Genie Croft directs Dania Aguero, Kim Morgan Dean, Christine Blair, Linda Bernhard, and Jude Parry.

Christine Dolen is the first to review the play, for the Miami Herald.

Supplanting the lads in drag who had long played female roles, these early actresses became objects of fascination and desire, women whose lives offstage were at least as interesting as the characters they portrayed.

That's the way British playwright April De Angelis sees it in her 1993 script Playhouse Creatures, a piece now getting its southeastern premiere at Fort Lauderdale's Women's Theatre Project.

Before she addresses the performances, Dolen comments on the production values;
Jodi Dellaventura's bare-bones set gives them almost no environmental help. Instead, Ashley Rigg's class-revealing costumes -- near-rags for the aged Doll, a gorgeous gown for Nell once she joins the ranks of the alluring younger actresses -- underscore each woman's rank and fortunes.
Christine also felt that the script needs some work:
...De Angelis doesn't infuse her script with the kind of shorthand history that could make it even more resonant, particularly for audiences who haven't done an online cram session about theater in the time of Charles II. So until we have come to know each woman's issues and quirks, director Genie Croft's production feels as if it will never coalesce.
Overall, Dolen was positive, if brief, about the performances:
Parry's Doll is a weathered comic gem. Dean brings sass and bite to Mrs. Farley. Aguero revels in Mrs. Marshall's vengeance. And Bernhard makes Mrs. Betterton truly moving.
Bill Hirschman reviewed Playhouse Creatures for the Sun-Sentinel, and his review goes into a little more depth than Dolen's:
...(playwright) De Angelis, five solid actresses and director Genie Croft providing some of her best work make this a bawdy, funny romp interspersed with passages of pathos.
And he finds particular praise for veteran Linda Bernhard:
The revelation is Bernhard , a stalwart often trapped in mediocre roles in mediocre plays. She finally gets the role and direction she deserves. By turns laughable, self-pitying and tragic, Bernhard gives the performance of her career as the aging actress waiting in vain for her husband to allow her to play a truly great role.

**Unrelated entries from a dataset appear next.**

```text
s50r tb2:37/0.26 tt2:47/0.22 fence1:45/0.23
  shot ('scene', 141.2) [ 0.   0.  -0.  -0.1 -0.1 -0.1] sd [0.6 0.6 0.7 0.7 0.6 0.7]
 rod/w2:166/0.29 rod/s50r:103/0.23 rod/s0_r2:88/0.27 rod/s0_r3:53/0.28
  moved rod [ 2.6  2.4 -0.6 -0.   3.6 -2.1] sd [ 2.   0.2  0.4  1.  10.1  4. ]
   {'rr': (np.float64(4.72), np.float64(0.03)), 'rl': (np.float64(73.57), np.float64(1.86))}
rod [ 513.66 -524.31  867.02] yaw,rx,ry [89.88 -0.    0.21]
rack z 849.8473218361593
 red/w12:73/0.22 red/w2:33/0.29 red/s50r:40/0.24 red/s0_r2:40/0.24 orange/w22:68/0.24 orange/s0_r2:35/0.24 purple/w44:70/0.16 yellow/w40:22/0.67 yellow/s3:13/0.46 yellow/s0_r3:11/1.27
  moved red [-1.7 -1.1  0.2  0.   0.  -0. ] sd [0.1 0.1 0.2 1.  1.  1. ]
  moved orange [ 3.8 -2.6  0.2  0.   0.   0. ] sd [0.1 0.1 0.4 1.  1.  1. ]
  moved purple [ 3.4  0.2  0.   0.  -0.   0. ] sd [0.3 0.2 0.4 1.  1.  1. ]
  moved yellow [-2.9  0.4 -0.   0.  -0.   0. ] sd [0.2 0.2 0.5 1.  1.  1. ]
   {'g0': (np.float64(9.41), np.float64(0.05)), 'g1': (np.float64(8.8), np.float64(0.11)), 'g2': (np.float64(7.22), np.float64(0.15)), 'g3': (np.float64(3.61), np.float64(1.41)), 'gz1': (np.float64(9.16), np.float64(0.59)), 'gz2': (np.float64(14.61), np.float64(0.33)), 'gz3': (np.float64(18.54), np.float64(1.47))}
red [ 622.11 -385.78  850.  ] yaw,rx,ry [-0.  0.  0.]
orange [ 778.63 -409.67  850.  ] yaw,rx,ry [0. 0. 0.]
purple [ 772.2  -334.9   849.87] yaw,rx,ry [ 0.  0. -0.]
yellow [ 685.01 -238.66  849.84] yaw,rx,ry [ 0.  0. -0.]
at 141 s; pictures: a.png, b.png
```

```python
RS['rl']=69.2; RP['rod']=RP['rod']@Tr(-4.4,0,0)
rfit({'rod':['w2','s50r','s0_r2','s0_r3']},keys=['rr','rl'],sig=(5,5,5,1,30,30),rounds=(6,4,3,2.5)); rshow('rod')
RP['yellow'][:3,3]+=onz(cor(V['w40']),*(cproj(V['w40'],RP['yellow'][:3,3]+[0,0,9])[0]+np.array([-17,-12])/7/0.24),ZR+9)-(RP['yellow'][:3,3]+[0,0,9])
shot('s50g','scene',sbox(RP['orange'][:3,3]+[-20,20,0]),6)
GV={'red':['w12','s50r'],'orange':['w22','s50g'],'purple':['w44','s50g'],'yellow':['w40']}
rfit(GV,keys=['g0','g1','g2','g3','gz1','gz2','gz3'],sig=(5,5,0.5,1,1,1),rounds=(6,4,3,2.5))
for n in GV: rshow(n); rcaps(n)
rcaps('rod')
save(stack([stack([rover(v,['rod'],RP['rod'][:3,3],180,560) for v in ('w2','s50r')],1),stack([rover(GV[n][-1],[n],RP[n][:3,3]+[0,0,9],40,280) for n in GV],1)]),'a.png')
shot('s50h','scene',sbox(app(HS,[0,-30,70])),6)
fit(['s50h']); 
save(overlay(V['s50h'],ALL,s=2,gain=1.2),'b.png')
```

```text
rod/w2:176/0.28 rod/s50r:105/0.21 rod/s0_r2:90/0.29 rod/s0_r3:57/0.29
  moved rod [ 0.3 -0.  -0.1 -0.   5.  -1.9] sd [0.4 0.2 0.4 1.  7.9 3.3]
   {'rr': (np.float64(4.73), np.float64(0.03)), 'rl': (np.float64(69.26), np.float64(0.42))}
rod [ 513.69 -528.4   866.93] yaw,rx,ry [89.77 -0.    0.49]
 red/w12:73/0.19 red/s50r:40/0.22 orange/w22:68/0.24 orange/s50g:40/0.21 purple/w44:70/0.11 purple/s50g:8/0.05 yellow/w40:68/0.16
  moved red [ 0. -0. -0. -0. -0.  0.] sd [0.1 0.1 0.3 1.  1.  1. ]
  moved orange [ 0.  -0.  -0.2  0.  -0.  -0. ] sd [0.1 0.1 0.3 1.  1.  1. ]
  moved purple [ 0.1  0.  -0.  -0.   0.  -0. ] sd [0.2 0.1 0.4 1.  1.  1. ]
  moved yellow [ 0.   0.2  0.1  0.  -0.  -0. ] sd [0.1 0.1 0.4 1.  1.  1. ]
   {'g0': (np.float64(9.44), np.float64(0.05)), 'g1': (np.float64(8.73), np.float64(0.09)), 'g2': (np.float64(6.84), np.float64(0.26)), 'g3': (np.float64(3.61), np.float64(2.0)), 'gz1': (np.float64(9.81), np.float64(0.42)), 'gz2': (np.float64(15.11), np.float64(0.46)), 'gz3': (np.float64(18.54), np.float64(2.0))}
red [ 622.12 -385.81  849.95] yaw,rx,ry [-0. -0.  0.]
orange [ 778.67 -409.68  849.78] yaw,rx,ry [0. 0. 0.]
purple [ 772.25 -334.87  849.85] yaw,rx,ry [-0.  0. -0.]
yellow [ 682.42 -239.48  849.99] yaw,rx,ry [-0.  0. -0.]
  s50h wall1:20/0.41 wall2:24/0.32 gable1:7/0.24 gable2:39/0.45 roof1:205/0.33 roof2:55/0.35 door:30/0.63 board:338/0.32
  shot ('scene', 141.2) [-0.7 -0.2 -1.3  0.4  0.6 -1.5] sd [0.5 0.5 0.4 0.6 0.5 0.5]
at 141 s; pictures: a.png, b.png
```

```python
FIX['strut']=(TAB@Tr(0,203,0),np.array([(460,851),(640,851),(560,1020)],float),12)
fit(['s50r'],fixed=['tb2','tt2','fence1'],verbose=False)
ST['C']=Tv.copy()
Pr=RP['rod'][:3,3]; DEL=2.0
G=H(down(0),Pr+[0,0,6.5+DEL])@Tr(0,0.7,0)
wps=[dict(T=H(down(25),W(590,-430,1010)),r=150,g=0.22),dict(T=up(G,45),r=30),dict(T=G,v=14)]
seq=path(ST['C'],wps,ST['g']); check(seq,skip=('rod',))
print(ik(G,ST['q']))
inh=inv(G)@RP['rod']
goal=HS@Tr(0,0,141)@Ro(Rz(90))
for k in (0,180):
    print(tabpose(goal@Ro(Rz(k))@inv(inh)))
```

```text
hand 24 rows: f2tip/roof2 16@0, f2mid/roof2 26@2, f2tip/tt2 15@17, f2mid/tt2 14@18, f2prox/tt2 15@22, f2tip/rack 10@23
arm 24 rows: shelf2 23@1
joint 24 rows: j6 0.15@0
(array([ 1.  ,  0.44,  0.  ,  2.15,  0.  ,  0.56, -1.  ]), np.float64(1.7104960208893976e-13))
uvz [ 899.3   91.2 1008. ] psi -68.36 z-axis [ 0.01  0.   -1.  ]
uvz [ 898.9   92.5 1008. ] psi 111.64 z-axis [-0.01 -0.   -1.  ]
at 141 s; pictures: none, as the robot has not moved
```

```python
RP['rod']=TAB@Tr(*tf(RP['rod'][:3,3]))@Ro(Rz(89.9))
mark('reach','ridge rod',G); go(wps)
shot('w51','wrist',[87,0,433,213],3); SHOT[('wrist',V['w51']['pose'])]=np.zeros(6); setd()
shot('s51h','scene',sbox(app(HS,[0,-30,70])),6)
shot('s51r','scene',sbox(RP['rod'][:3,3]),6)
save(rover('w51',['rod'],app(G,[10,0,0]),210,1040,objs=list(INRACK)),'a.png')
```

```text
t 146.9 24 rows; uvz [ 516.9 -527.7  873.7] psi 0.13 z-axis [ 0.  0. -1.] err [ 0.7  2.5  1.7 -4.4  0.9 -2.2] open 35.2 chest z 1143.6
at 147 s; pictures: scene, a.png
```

Bernhard is even more riveting in a reverie when women were banned from the stage, but she dared to play Iago in male disguise to her husband's Othello.
He also praises the costuming:
...special kudos are due costumer Ashley Rigg's procession of smothering petticoats and laced up straight jackets masquerading as clothing.
Hirschman concludes:
Overall, it is an evening of deafening resonances.
Brandon K Thorp's review appeared in the February 10 edition of the Broward/Palm Beach New Times. And as always, Brandon puts it as only Brandon can:
Playhouse Creatures is an inquiry into the lives of some of these first English actresses. And because that sounds dull, I'm gonna get right to the endorsement: Playhouse Creatures is the best thing the Women's Theatre Project has done in years, and maybe ever.
A quick review; Christine liked some of the performances, but didn't feel the production really pulled together, Bill Hirschman enjoyed it, and Brandon REALLY liked it A LOT.
Some theatergoers will find the actresses' all-declamatory-all-the-time style of delivery entirely too over-the-top, but I disagree: The 1600s were a declamatory time. Just partaking in the diffuse air of giddiness in the leaky old theater is well worth the $25 ticket price.
Brandon did find, like Christine Dolen, that the script needs some judicious pruning;
...somewhere in the gathering darkness of the second act, something begins sapping the momentum of Playhouse Creatures, and at the end of it, my admiration for the players was mingled with relief that it was finally over.

But the relief had as much to do with the soul-draining intensity of the production as with De Angelis' editorial failures... In the end, it's hard to know if the actresses played by the actresses believe they're performing their own doom or living it — or if the artifice can be untangled from the tragedy at all.
More reviews will be added as they become available.


Theatre Row has a promotional article.

Christine Dolen's Critic's Pick.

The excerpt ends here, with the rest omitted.